The characteristic line presents a visual representation of how a
specific security or other asset performs when compared to the
performance of the market as a whole.
Capital Market Line
The capital market line (CML) represents portfolios that
optimally combine risk and return. It is a theoretical concept
that represents all the portfolios that optimally combine the
risk-free rate of return and the market portfolio of risky assets.

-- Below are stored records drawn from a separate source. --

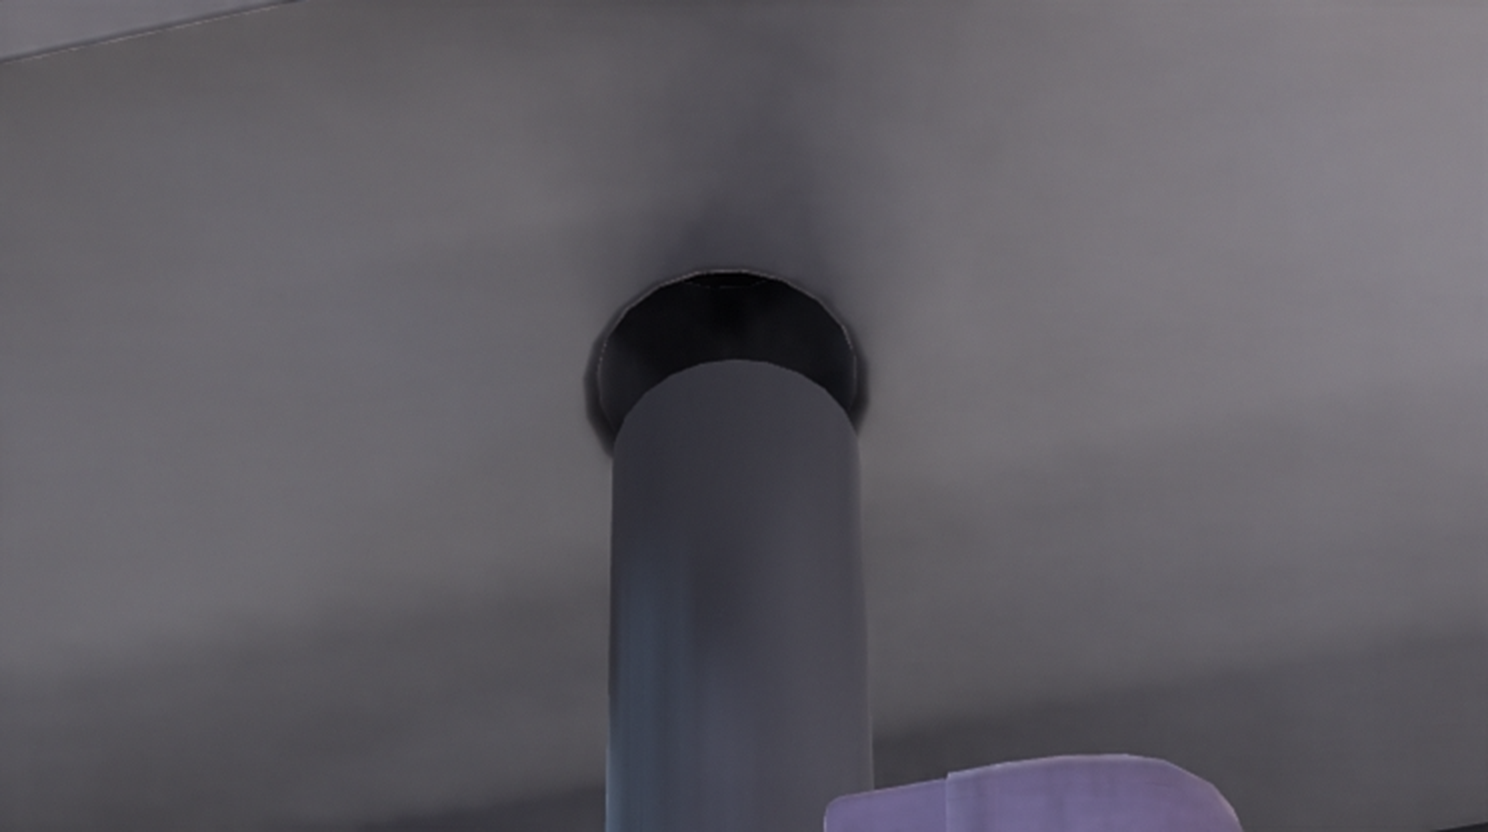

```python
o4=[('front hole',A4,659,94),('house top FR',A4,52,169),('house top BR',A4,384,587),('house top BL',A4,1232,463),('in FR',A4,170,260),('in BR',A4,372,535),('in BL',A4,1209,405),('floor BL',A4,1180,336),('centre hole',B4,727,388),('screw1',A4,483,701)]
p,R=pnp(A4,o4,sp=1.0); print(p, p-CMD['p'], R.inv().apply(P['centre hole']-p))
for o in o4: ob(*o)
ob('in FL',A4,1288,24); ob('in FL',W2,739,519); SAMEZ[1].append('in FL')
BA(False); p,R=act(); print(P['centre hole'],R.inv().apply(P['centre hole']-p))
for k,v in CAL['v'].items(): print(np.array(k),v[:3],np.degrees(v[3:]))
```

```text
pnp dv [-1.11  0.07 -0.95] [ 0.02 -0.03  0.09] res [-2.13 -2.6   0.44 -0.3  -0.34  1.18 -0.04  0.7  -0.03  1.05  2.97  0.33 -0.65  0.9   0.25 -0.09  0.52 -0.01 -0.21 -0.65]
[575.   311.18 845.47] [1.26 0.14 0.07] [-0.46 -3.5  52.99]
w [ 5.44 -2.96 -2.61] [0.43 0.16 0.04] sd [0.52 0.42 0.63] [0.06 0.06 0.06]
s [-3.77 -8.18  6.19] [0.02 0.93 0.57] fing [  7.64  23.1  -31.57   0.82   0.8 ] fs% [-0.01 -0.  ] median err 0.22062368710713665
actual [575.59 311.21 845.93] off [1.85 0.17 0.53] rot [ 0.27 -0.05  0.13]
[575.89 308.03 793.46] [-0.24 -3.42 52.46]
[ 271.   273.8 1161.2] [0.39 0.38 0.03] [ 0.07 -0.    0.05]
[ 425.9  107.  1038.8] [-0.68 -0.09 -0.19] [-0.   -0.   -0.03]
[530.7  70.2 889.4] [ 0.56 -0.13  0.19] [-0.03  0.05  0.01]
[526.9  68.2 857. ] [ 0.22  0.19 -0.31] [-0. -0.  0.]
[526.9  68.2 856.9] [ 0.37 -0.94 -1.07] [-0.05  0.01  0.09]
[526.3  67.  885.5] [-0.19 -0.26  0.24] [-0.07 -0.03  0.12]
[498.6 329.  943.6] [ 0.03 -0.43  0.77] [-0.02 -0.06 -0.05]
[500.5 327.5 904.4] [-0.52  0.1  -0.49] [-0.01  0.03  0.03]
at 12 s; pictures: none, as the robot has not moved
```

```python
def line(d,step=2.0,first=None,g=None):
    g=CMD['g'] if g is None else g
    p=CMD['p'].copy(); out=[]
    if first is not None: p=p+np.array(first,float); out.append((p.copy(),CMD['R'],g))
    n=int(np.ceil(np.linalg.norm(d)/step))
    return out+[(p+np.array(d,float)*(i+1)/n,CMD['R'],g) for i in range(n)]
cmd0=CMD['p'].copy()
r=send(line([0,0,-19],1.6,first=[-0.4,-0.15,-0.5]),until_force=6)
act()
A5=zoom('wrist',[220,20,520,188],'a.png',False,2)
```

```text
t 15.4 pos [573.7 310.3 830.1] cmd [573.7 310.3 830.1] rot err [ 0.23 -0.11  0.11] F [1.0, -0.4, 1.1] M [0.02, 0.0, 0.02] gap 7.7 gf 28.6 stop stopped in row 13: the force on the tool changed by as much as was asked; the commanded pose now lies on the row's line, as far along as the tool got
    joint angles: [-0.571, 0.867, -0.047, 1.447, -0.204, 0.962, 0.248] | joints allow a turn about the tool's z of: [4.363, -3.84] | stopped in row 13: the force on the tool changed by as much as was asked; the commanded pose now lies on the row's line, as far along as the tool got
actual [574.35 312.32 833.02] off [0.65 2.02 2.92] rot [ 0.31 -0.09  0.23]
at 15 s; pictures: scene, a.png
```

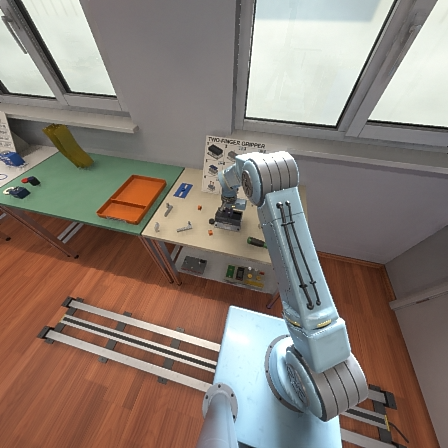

Under the capital asset pricing model (CAPM), all investors will
choose a position on the capital market line, in equilibrium, by
borrowing or lending at the risk-free rate, since this maximizes
return for a given level of risk.
Portfolios that fall on the capital market line (CML), in theory,
optimize the risk/return relationship, thereby maximizing
performance. The capital allocation line (CAL) makes up the
allotment of risk-free assets and risky portfolios for an investor.
Security market line
Security market line (SML) is the representation of the capital
asset pricing model. It displays the expected rate of return of an
individual security as a function of systematic, non-diversifiable
risk. The risk of an individual risky security reflects the volatility
of the return from security rather than the return of the market
portfolio. The risk in these individual risky securities reflects the
systematic risk.
Expected return-The expected return is the amount of profit or
loss an investor can anticipate receiving on an investment.
Required return- The required rate of return (RRR) is the
minimum return an investor will accept for owning a company's
stock, as compensation for a given level of risk associated with
holding the stock. The RRR is also used in corporate finance to
analyze the profitability of potential investment projects.
Undervalued assets- Undervalued is a financial term referring
to a security or other type of investment that is selling in the
market for a price presumed to be below the investment's true
intrinsic value. The intrinsic value of a company is the present
value of the free cash flows expected to be made by the
company.
Overvalued Assets- An overvalued asset is an investment that
trades for more than its intrinsic value. For example, if a
company with an intrinsic value of $7 per share trades at a
market value $13 per share, it is considered overvalued.